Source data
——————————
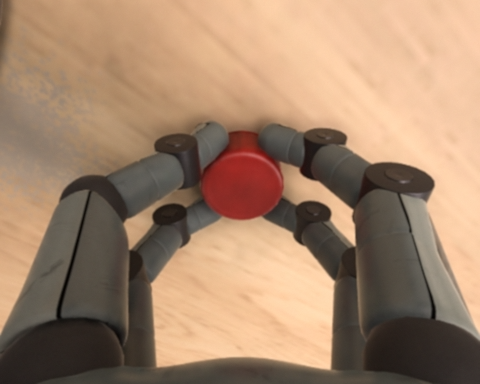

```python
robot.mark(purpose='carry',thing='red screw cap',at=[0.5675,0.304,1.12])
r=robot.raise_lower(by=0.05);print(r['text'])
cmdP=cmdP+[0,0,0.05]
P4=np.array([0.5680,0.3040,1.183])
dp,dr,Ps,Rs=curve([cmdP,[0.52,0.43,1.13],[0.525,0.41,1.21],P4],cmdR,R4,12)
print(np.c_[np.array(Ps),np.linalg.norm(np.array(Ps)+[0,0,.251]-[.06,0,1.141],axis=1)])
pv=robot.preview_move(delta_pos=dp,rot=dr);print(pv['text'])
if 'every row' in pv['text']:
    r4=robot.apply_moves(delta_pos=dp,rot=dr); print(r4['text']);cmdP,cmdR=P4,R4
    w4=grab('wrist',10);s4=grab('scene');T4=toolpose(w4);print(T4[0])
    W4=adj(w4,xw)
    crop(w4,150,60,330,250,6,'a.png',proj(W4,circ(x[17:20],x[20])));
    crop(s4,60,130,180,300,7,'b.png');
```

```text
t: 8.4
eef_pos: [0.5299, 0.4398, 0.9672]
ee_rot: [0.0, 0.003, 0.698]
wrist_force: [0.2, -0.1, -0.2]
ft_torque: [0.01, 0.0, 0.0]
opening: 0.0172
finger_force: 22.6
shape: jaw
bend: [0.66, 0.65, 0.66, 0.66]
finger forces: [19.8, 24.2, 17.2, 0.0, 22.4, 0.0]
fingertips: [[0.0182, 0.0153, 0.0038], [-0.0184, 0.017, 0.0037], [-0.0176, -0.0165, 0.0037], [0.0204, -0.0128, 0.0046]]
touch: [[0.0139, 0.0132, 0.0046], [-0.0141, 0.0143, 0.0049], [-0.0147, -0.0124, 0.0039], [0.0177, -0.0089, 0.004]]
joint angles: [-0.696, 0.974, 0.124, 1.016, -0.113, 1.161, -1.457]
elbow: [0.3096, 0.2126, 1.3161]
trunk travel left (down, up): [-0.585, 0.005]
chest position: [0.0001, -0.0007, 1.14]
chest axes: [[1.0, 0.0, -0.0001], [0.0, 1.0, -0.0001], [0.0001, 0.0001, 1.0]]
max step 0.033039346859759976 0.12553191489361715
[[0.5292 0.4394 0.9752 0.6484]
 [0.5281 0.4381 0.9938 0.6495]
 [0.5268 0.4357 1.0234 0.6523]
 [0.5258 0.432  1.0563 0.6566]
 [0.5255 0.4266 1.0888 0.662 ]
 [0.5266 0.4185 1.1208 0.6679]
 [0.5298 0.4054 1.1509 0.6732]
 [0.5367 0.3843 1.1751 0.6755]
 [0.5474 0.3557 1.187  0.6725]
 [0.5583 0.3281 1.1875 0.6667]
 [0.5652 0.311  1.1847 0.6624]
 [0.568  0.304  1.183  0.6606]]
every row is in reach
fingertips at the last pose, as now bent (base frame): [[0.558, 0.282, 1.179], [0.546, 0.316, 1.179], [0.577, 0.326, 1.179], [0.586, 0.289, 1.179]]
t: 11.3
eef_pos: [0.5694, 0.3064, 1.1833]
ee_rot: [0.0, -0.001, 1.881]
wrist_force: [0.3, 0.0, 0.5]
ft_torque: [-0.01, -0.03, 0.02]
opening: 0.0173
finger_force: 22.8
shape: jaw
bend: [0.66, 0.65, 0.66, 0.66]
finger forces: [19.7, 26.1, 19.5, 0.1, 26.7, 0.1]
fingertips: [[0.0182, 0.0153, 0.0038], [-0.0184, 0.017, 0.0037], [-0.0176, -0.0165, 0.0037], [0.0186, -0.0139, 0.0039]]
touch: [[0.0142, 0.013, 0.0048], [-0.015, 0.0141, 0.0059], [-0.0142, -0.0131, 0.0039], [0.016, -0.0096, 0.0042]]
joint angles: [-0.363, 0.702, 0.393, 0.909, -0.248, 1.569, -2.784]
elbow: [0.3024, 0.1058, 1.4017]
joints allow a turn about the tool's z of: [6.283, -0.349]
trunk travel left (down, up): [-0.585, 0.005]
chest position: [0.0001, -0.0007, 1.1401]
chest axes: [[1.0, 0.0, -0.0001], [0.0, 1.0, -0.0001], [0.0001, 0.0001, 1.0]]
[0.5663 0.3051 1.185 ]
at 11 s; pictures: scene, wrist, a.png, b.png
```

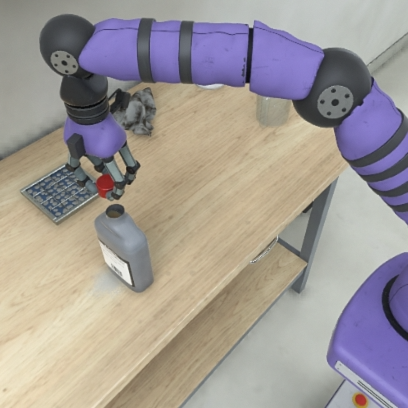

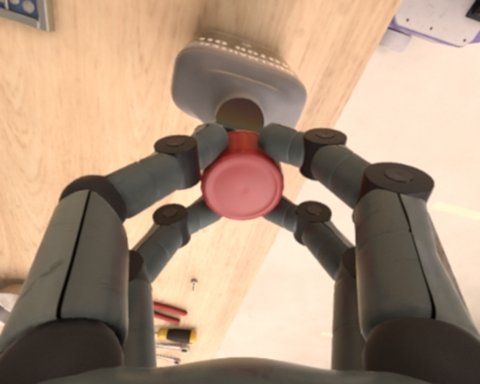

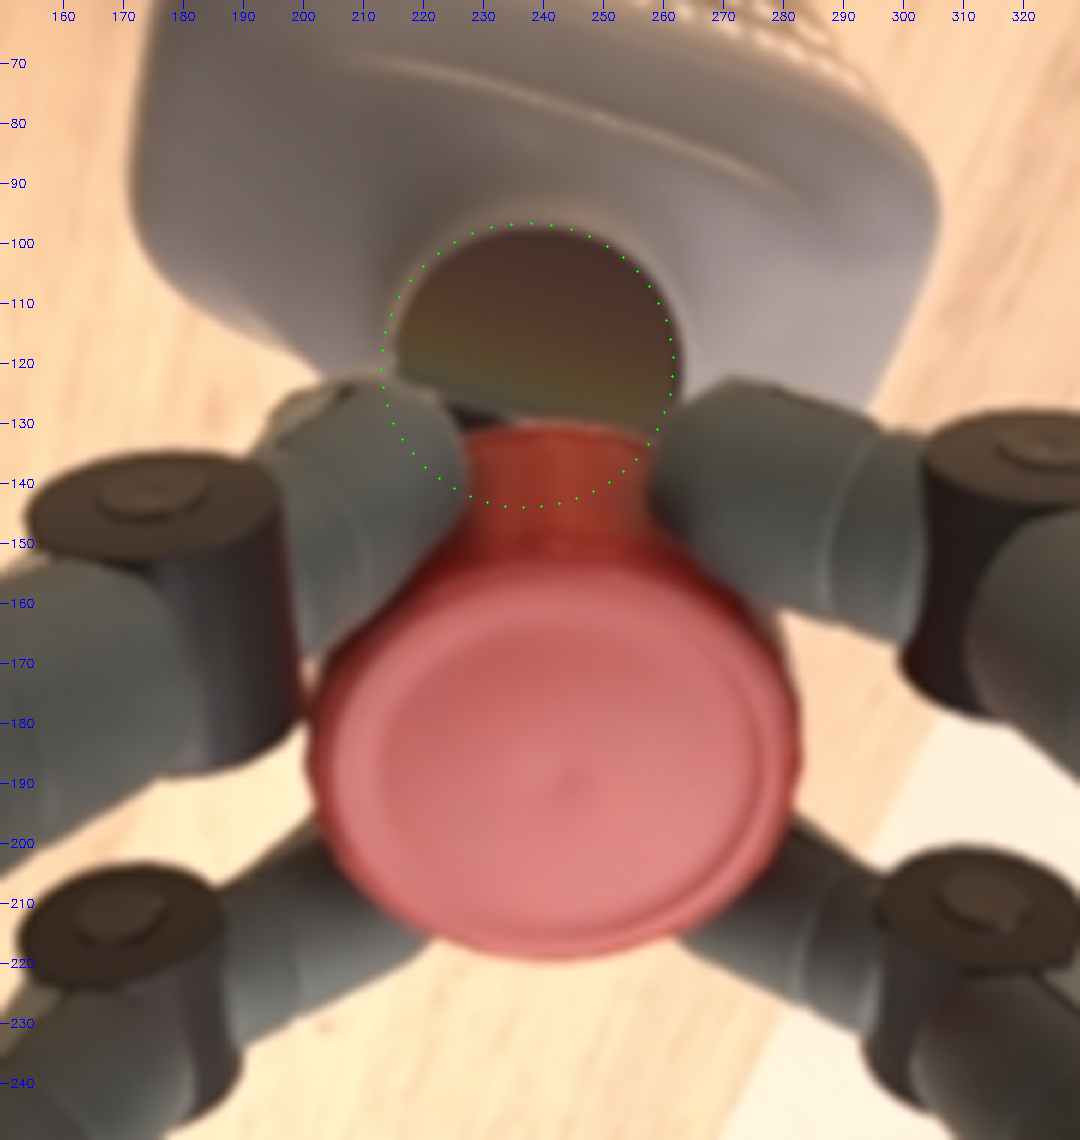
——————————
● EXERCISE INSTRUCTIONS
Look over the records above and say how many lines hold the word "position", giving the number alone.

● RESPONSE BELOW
2